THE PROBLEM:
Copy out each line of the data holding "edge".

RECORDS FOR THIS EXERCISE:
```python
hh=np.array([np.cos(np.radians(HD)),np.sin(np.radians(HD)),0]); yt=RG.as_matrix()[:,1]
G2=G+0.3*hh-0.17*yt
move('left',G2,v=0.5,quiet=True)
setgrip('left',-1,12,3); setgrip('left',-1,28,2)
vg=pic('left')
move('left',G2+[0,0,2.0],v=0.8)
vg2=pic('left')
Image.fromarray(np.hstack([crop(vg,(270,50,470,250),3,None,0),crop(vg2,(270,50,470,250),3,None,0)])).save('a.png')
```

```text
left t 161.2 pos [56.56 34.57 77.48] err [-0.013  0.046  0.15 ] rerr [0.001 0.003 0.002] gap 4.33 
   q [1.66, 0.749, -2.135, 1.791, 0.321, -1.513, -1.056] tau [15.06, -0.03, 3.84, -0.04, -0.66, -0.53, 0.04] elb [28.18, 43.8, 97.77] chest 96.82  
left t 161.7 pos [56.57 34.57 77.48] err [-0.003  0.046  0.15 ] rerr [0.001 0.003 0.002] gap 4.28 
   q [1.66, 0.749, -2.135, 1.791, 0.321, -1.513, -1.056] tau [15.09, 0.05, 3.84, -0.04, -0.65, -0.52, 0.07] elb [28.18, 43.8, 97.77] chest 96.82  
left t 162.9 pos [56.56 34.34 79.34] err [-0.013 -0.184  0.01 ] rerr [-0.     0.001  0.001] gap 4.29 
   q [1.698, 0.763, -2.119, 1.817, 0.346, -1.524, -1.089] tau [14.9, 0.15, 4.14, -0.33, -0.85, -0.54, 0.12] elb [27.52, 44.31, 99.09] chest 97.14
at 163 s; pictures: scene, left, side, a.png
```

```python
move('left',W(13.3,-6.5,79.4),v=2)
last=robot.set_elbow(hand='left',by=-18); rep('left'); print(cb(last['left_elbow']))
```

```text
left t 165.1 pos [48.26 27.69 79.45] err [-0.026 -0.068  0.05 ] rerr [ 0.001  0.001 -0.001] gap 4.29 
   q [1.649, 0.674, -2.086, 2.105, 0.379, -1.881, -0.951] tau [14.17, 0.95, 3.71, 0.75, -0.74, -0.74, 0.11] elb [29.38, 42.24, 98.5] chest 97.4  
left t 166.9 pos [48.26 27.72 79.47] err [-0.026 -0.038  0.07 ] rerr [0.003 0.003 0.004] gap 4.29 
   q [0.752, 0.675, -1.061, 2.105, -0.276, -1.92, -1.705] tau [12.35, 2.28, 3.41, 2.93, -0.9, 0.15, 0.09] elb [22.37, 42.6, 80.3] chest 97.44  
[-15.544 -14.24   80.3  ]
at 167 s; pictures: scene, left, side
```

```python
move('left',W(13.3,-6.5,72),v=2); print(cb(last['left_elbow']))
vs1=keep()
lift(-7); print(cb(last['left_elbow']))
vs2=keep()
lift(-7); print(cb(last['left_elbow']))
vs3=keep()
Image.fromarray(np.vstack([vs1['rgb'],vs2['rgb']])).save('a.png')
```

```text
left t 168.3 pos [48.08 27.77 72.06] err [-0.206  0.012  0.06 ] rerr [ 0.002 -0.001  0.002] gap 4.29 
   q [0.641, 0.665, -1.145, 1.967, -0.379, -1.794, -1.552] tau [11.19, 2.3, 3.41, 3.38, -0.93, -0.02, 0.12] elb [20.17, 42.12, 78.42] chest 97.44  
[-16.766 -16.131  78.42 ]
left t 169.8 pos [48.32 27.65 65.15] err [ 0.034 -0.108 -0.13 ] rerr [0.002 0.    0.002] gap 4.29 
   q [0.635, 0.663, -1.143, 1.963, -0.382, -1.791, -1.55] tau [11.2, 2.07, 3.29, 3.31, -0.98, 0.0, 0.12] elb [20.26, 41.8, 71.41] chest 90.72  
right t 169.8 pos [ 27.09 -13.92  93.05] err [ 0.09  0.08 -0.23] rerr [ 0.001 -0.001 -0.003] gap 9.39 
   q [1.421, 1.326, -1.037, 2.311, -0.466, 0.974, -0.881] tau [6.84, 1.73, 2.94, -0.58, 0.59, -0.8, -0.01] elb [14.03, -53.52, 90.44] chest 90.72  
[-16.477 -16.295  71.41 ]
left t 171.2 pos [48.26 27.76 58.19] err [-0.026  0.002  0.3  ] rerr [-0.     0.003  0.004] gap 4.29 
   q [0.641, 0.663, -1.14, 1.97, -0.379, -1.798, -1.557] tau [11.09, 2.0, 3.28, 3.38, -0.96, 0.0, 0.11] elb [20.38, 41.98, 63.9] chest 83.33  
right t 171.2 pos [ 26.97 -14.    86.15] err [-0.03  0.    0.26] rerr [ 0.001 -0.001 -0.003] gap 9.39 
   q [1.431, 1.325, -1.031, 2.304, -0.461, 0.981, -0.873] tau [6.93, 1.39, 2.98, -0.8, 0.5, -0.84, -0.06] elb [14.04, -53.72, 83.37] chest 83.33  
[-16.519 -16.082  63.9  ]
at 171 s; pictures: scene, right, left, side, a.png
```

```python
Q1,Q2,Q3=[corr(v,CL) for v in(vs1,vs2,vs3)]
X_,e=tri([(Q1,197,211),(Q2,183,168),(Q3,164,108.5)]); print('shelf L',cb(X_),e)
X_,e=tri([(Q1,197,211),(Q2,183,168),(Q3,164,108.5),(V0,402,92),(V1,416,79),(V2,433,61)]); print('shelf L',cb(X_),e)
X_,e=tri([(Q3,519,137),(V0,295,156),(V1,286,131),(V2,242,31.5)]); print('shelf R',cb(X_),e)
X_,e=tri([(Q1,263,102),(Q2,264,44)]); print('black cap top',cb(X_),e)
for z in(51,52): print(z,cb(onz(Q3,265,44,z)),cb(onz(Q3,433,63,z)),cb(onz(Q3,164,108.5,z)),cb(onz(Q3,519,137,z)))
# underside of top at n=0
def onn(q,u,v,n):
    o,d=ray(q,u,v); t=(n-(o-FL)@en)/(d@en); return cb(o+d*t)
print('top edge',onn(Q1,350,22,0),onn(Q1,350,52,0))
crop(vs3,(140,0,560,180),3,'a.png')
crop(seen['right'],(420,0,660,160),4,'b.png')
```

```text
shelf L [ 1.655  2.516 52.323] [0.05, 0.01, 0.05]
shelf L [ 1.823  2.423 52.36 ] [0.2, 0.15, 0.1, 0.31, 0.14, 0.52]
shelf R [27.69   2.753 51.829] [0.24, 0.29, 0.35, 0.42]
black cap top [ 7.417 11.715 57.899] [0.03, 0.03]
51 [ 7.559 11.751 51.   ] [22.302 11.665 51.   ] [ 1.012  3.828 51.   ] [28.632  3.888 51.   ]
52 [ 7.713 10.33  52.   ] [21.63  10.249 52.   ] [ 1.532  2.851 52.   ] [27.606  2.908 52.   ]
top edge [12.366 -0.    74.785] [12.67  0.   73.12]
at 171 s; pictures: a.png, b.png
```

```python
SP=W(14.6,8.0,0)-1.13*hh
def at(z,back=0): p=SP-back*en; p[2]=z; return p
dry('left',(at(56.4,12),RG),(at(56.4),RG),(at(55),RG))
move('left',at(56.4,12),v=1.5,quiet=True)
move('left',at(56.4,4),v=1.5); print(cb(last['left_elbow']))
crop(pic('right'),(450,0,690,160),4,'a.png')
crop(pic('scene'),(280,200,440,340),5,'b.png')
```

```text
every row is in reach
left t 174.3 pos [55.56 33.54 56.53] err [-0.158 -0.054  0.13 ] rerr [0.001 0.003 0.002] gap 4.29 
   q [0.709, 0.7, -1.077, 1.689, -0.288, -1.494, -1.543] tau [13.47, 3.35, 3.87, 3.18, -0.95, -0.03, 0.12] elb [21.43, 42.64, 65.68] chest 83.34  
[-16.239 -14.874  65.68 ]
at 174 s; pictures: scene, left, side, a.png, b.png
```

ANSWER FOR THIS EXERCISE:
print('top edge',onn(Q1,350,22,0),onn(Q1,350,52,0))
top edge [12.366 -0.    74.785] [12.67  0.   73.12]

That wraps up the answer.